W drugim rowerze mam dziwne opony, na których jest napisane jak wół Maxxis, a wyglądają jak Kellys Snake i chlapią niemiłosiernie (26x1,95). Jazda jest naprawdę nie przyjemna bo cała woda z pod kół wylatuję w powietrze. Myślałem, że to kwestia grubości bieżnika, ale widać nie do końca.

Napisano

IRC Smoothie 26 x 1.25 chlapią masakrycznie. Przy prędkości 25-30km/h snop wody spod tylnego koła wynosi około 2 - 2,5 metra w górę. Nie muszę mówić, że to samo jest z pod przedniego koła. W mgnieniu oka spodenki są całe mokre, nie mówiąc o twarzy :)

Napisano

Być może takie zachowanie się detonatorów wynika z mieszanki - ona zbiera z nawierzchni wszelki śmieć, czego nie mogę powiedzieć np o conti sport contact, czy gator skin.

Ja mam na to jedyne skuteczne rozwiązanie - błotniki "instant", czyli do szybkiego mocowania - komplet sks'ów.

 

Detonator jest zrobiony z mieszanki 60a, tak samo było przy xenithach.

Napisano

Obecnie mam Continental X-King 2.2 i to jest dopiero katastrofa. 16 KM/H to max żeby niepochlapać sobie pleców i twarzy. Miałem do czynienia jeszcze z Michelinami Country Mud 2.0 i tam poziom chlapania był jeszcze gorszy. Prędkość malała do 14 km/h.

Napisano

Opony Maxxis Minion DH 2PL 42a 2.5" front - chlapią przy każdej prędkości , w każdą stronę.

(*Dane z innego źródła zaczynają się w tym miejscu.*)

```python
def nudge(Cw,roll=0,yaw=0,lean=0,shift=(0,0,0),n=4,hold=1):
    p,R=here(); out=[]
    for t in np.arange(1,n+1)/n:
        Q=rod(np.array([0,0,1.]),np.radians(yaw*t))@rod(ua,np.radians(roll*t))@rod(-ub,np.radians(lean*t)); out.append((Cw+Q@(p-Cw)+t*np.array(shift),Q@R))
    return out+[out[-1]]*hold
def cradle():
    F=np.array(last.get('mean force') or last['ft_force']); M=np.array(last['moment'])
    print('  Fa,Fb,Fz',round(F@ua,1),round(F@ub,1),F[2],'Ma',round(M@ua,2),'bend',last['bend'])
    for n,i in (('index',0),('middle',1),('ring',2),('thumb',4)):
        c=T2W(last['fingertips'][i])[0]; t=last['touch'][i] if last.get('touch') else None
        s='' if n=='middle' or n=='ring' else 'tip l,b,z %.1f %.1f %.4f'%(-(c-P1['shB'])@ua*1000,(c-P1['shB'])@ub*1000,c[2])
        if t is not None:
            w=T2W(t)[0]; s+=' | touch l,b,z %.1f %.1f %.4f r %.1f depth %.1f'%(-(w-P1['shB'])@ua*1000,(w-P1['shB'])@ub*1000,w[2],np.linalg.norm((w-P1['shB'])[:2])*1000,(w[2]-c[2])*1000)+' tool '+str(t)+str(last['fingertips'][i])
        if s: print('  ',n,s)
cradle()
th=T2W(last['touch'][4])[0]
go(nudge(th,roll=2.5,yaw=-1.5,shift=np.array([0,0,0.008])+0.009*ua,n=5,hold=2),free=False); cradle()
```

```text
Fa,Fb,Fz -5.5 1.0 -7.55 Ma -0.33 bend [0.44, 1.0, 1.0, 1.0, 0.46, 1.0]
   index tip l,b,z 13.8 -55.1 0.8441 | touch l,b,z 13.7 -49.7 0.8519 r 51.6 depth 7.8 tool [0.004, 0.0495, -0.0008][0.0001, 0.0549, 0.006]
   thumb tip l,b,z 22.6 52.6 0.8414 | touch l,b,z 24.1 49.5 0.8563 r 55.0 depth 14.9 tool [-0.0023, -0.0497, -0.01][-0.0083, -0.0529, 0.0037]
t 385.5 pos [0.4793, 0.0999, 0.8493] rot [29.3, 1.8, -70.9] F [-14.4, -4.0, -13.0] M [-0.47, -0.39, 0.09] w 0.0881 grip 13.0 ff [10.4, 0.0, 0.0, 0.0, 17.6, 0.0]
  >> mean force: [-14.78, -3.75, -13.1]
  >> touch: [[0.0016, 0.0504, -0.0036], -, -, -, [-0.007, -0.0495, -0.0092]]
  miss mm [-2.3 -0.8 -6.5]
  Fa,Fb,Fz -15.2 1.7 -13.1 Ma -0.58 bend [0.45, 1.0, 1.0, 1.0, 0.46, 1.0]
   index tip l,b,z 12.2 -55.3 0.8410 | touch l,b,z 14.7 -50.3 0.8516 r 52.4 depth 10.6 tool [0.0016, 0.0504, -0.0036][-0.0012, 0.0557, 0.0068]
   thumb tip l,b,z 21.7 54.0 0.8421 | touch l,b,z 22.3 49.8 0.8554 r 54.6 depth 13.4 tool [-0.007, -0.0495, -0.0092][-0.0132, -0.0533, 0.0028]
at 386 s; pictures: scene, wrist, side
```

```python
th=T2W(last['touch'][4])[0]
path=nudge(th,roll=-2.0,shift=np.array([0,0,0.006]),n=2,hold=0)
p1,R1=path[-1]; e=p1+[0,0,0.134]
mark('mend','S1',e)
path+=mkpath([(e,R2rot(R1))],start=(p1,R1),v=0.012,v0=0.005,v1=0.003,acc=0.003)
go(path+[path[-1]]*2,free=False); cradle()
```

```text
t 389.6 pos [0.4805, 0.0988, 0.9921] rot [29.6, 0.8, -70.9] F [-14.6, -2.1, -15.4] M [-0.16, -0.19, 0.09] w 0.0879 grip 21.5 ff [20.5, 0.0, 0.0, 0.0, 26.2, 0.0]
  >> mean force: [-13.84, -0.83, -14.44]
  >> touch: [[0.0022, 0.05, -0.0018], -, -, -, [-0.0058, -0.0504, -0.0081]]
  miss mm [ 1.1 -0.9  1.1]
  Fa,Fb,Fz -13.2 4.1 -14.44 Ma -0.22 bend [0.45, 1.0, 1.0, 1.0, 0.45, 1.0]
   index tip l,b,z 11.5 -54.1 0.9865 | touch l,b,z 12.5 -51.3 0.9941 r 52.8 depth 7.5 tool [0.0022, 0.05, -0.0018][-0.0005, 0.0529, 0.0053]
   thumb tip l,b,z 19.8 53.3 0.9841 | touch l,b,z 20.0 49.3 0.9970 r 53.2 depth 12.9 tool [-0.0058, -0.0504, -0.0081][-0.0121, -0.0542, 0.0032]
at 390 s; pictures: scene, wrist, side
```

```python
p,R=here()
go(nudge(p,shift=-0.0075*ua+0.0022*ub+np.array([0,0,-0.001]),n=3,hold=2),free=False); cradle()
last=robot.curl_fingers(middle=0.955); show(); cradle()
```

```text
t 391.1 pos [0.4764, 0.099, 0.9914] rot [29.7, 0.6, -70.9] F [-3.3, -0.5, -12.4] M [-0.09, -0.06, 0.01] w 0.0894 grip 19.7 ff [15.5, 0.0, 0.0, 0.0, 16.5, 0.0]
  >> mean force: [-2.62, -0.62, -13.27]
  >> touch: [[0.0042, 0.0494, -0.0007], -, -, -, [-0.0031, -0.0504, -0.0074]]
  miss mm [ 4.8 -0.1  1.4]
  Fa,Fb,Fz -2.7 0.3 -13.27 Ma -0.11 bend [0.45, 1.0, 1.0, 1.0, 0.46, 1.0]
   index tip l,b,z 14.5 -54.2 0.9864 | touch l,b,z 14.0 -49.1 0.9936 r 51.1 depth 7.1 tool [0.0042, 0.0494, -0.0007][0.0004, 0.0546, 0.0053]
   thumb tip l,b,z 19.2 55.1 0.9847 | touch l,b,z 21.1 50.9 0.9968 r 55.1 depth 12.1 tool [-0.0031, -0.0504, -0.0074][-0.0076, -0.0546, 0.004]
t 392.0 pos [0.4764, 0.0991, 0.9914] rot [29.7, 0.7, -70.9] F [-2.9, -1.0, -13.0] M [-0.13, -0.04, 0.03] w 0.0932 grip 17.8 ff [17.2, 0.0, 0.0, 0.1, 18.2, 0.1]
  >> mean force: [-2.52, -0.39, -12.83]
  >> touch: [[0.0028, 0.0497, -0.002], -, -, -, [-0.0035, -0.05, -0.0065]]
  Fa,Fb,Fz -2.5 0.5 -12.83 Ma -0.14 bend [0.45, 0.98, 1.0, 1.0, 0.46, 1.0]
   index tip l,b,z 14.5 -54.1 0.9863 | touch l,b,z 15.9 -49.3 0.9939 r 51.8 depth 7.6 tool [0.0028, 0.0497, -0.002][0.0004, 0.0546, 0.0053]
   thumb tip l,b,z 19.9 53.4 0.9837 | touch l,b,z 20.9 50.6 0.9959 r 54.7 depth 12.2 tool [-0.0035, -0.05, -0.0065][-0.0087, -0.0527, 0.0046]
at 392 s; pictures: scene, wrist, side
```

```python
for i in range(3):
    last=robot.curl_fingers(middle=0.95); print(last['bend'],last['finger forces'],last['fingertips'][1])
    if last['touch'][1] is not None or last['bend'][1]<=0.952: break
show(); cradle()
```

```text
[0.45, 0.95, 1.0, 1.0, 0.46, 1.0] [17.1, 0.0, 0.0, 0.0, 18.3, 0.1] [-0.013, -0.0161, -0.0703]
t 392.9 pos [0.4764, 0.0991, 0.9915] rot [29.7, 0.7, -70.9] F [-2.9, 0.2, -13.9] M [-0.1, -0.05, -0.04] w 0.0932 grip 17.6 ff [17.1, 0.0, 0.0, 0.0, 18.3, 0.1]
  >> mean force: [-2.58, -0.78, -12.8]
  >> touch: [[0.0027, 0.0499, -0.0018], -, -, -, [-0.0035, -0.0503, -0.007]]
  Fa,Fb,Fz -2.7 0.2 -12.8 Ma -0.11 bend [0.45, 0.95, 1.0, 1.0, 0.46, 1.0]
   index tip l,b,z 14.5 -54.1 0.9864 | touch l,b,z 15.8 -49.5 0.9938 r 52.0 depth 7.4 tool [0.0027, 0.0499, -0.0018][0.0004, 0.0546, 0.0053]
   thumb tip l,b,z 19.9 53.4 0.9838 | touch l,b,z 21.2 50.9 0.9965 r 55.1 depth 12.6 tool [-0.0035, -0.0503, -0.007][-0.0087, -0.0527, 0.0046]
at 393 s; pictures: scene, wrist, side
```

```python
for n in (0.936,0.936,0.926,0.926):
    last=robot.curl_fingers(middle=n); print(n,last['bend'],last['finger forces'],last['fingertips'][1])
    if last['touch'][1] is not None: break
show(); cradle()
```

Chlapią zarówno wodą jak i piachem , kamieniami, błotem, trawą etc.

 

Wydaje mi się że najmniejszą chlapliwość mają opony typu slick lub 1/2 slick wykonane z twardej mieszanki ( >60a ).

Napisano

Matko ja tu za każdym razem czytam 'chapliwość':D

 

Karmy 2.0 dają bardzo długi ale raczej niski, na początku, strumień- na w miarę równych nawierzchniach mokre stopy i tyle(Oczywiście trochę tyłka tez ale nie z głównego strumienia). Gorzej mają ludzie za Tobą bo woda leci po łuku w górę:P

Jak się ciśnie w błocie czyli po bardziej 'terenowym' terenie to już wszystko brudne. Niestety nawet mimo błotników stopom najczęściej się oberwie.

Napisano

Potwierdzam to, co napisał kolega Turysta - IRC Smoothie 1.25 chlapią jak szalone, nie da się dojechać gdzieś w miarę czystym.

Napisano

A ja na maxxisy detonator 26x1,25 nie narzekam. Owszem chlapią, ale to chyba normalne gdy opona ma wąskie rowki do odprowadzania wody, a nie klocki wystającego bieżnika. Niezłe chlapanie to miałem przy Authorach Slick 26x1,5, detonator to przy nich pikuś.

Zarchiwizowany

Ten temat przebywa obecnie w archiwum. Dodawanie nowych odpowiedzi zostało zablokowane.

×
×
  • Dodaj nową pozycję...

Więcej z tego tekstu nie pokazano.